One treatise explains the effect of presumptions as follows: "[T]he peculiar effect of a presumption 'of law' . . . is merely to invoke a rule of law compelling the jury to reach the conclusion in the absence of evidence to the contrary from the opponent. If the opponent does offer evidence to the contrary (sufficient to satisfy the judge's requirement of some evidence), the presumption disappears as a rule of law and the case is in the jury's hand free from any rule." 9 Wigmore § 2491, at 305. For further criticism of the rule that presumptions are evidence see 2 McCormick § 344, at 467-68 (instructing the jury that the presumption is evidence means little to the jury and runs counter to accepted theories of the nature of evidence); Alfred L. Gausewitz, Presumptions in a One-Rule World, 5 Vand. L. Rev. 324, 333-34 (1952); J.P. McBaine, Presumption; Are They Evidence?, 26 Cal. L. Rev. 519, 333-34 (1938). See also Annotation, Comment Note. — Effect of Presumption as Evidence or Upon Burden of Proof, Where Controverting Evidence is Introduced, 5 A.L.R.3d 19 (1966) (cataloguing cases holding that presumptions are not evidence, but also listing cases holding that presumptions are evidence). In Belle Bonfils Memorial Blood Bank v. Hansen, 665 P.2d 118, 126 n. 14 (Colo. 1983), we stated in a footnote that the presumption of section 13-21-403(1)(a) "acts as rebuttable evidence of the non-defectiveness of any product which may be the subject of a products liability action." We expressly noted in Belle Bonfils, however, that section 13-21-403(1)(a) was not at issue in the case before the court. In our view, later courts have erred to the extent that they have used Belle Bonfils to suggest that the presumptions of section 13-21-403 are evidence. See, e.g., Union Ins. Co. v. RCA Corp., 724 P.2d 80, 83 (Colo.App. 1986) (suggesting that the presumptions established by section 13-21-403 are considered to be evidence of non-defectiveness based on Belle Bonfils); Hawkinson v. A.H. Robins Co., 595 F. Supp. 1290, 1311 (D. Colo. 1984) (finding that the rebuttable presumption of section 13-21-403(1)(a) is to be considered as evidence based on Belle Bonfils); see also Tafoya v. Sears Roebuck Co., 884 F.2d 1330, 1336 (10th Cir. 1989) (quoting Union Ins. Co.).

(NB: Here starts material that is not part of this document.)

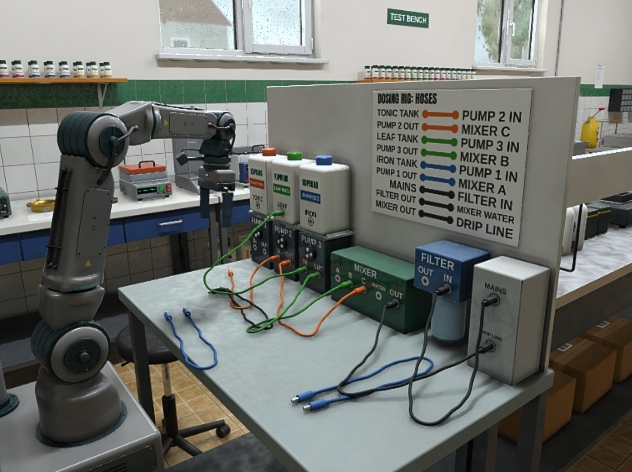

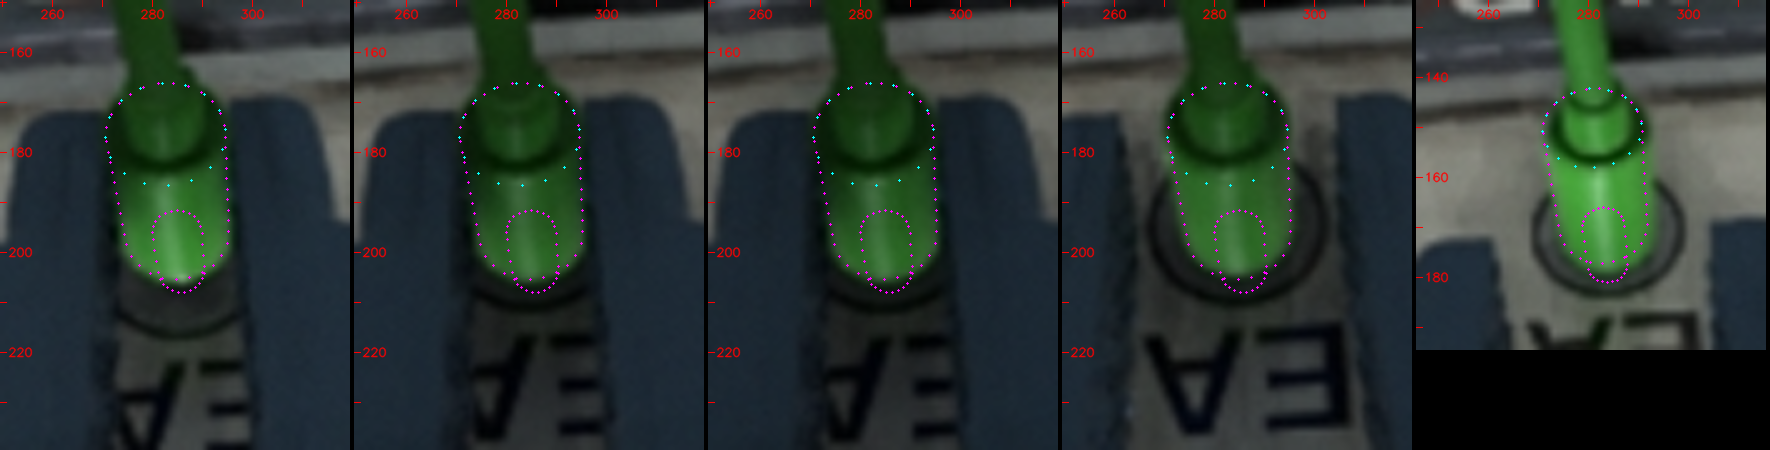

CRE 301 is based on Federal Rule of Evidence 301. McCormick has noted that "it seems highly unlikely that an instruction to the jury referring to a presumption as evidence would be proper under the Federal Rule" because during congressional consideration of the Federal Rules, a version that treated presumptions as evidence was rejected as "ill-advised." 2 McCormick § 344, at 467 n. 34.

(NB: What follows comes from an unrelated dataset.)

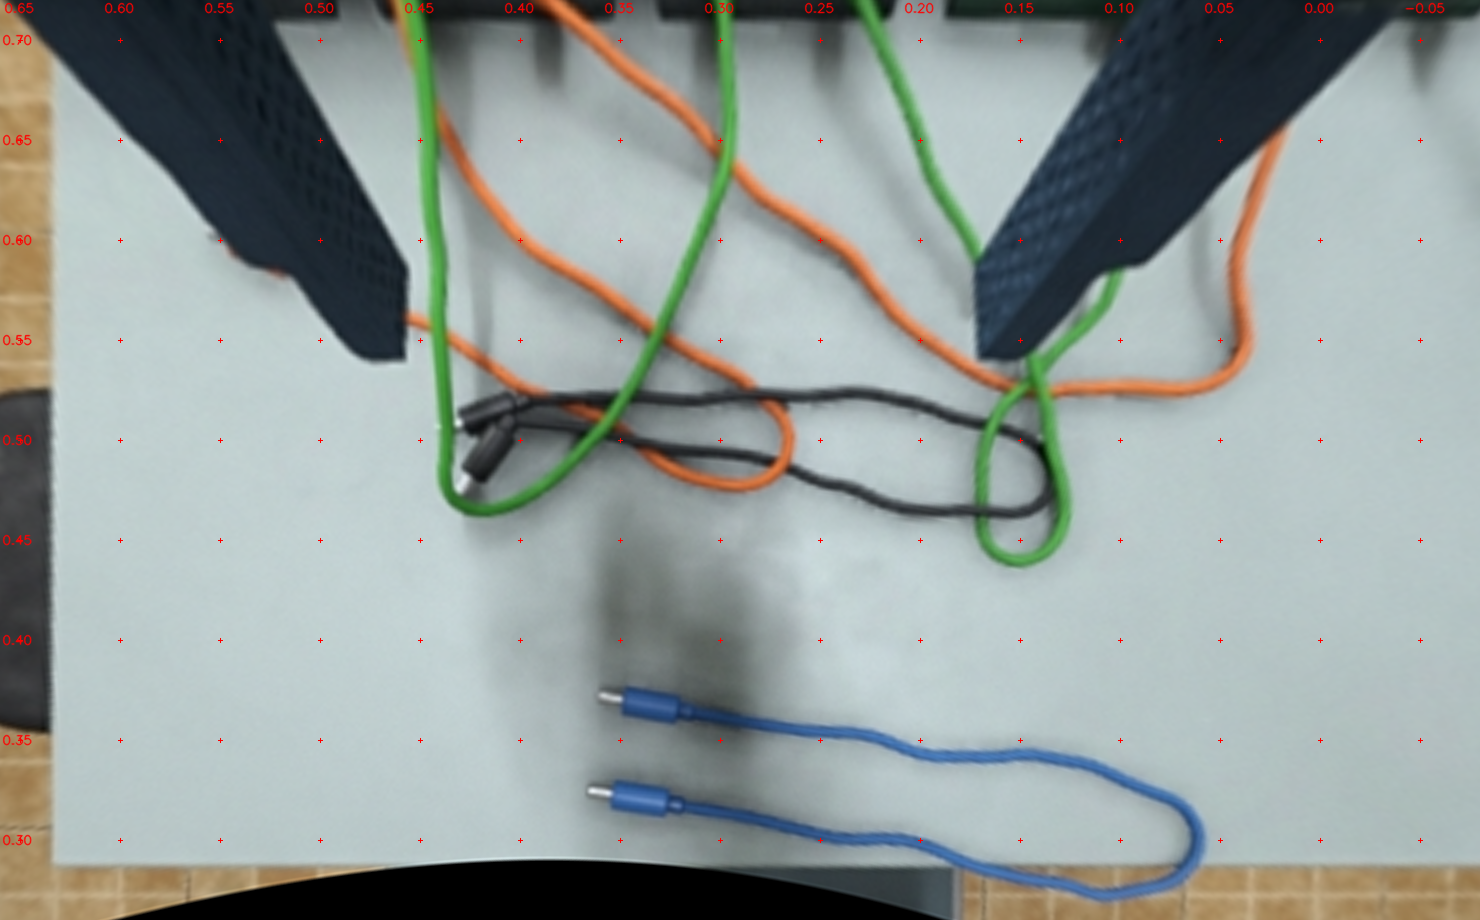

Accordingly, the court of appeals properly found that the giving of an instruction based on section 13-21-403(3) constituted reversible error.
IV
The district court properly instructed the jury on the duty of care Mile Hi owed Matz. However, the district court committed reversible error by instructing the jury on the statutory presumption of section 13-21-403(3). Accordingly, we affirm the judgment of the court of appeals in part, reverse in part, and return this case to the court of appeals with directions to remand for a new trial consistent with the views expressed in this opinion.
JUSTICE QUINN does not participate.
CHIEF JUSTICE ROVIRA concurs in part and dissents in part, and JUSTICE VOLLACK joins in the concurrence and dissent.